The Nobel Thieves

Stealing one of the golden medals is sure to bring infamy.

By Stephen Ornes|Thursday, May 24, 2007

To win a Nobel Prize brings fame. It takes hard work, intelligence, and luck to make a breakthrough that will change the world.

To steal a Nobel, on the other hand, brings infamy. It takes the right job, a set of keys, and a little “whim” to stage a break-in that will make headlines.

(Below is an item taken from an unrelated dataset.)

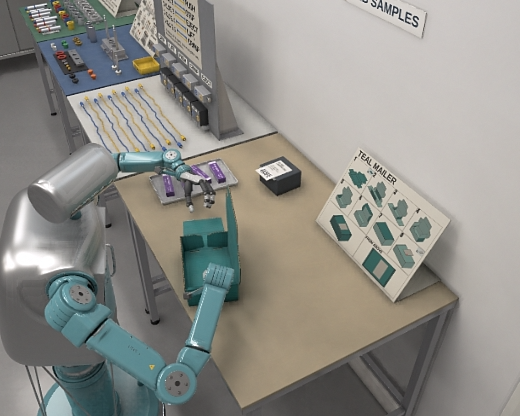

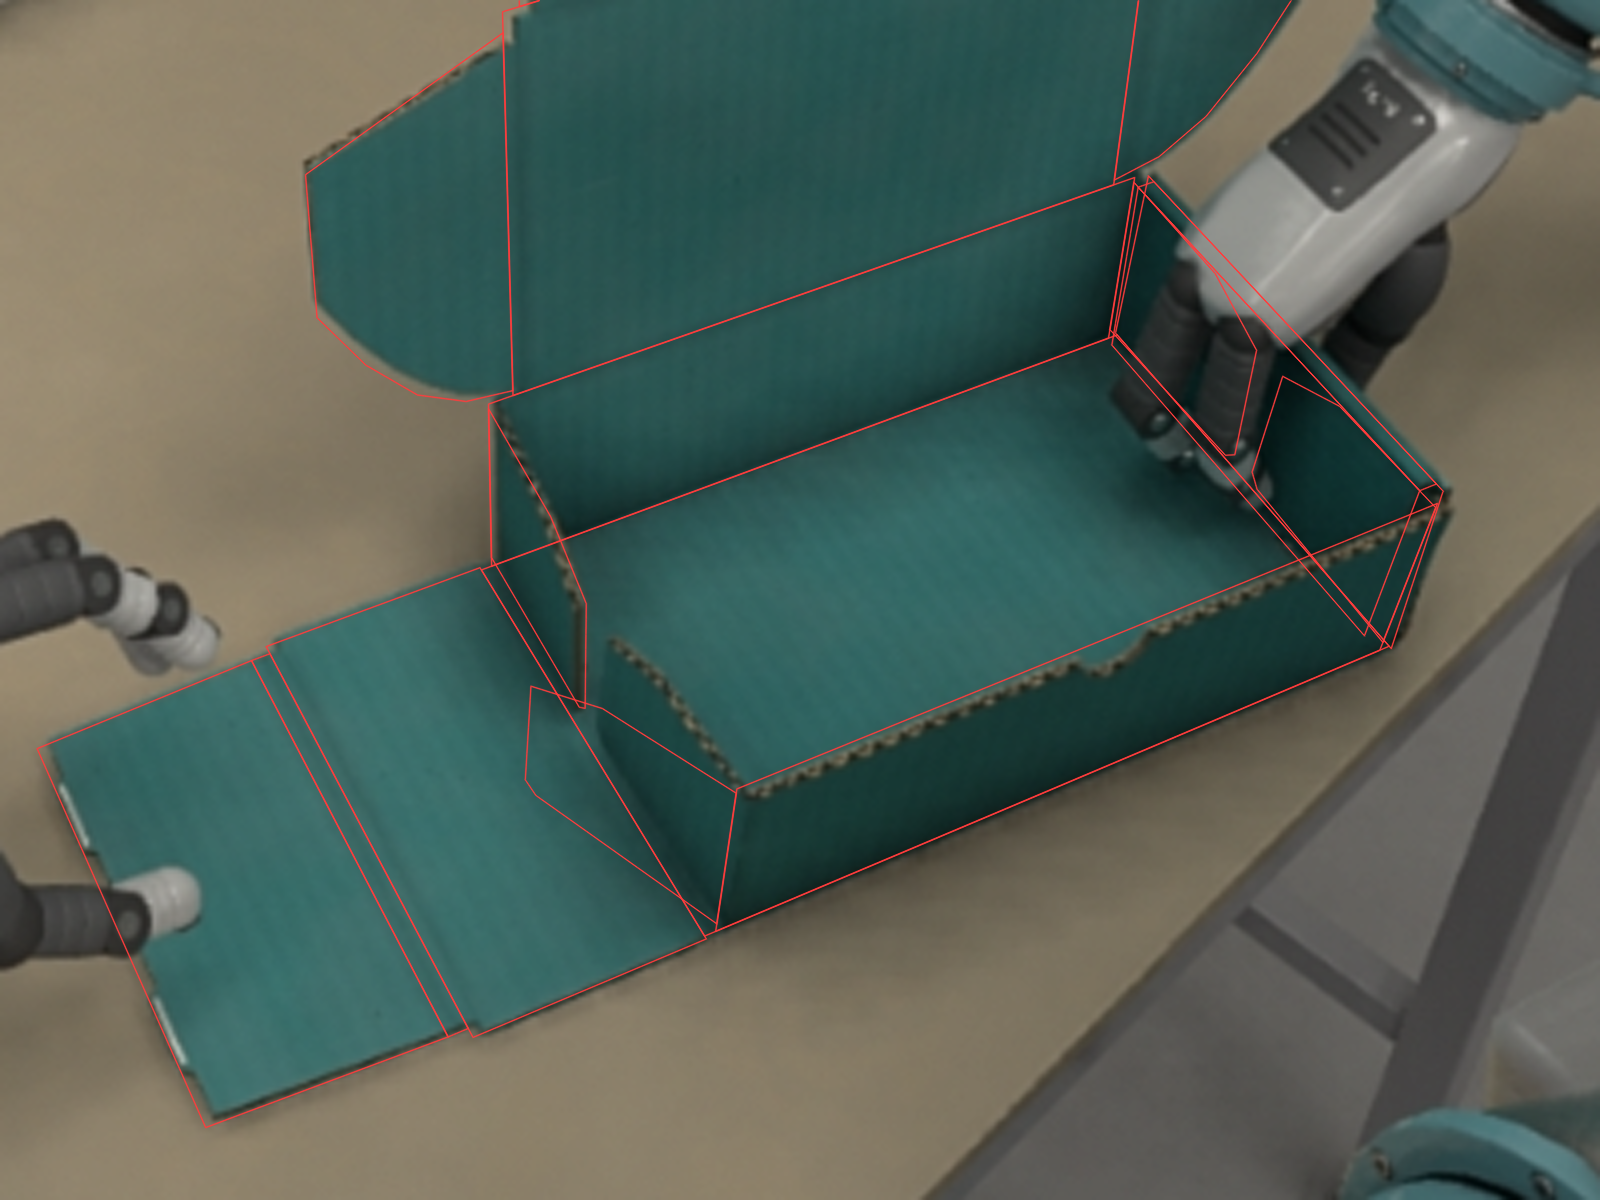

In March employees of the Lawrence Hall of Science at the University of California at Berkeley discovered that the solid gold Nobel medallion won by physicist Ernest Lawrence had been swiped overnight from a locked glass display cabinet. Lawrence won the award in 1939 for inventing the cyclotron, a particle accelerator. The medallion was worth about $4,200, and Berkeley offered a reward of $2,500. “It’s an iconic thing . . . that was the first Nobel Prize awarded to a scientist working at Berkeley,” says Susan Gregory, deputy director of the museum. “We’ve not had a theft of an artifact in 39 years.”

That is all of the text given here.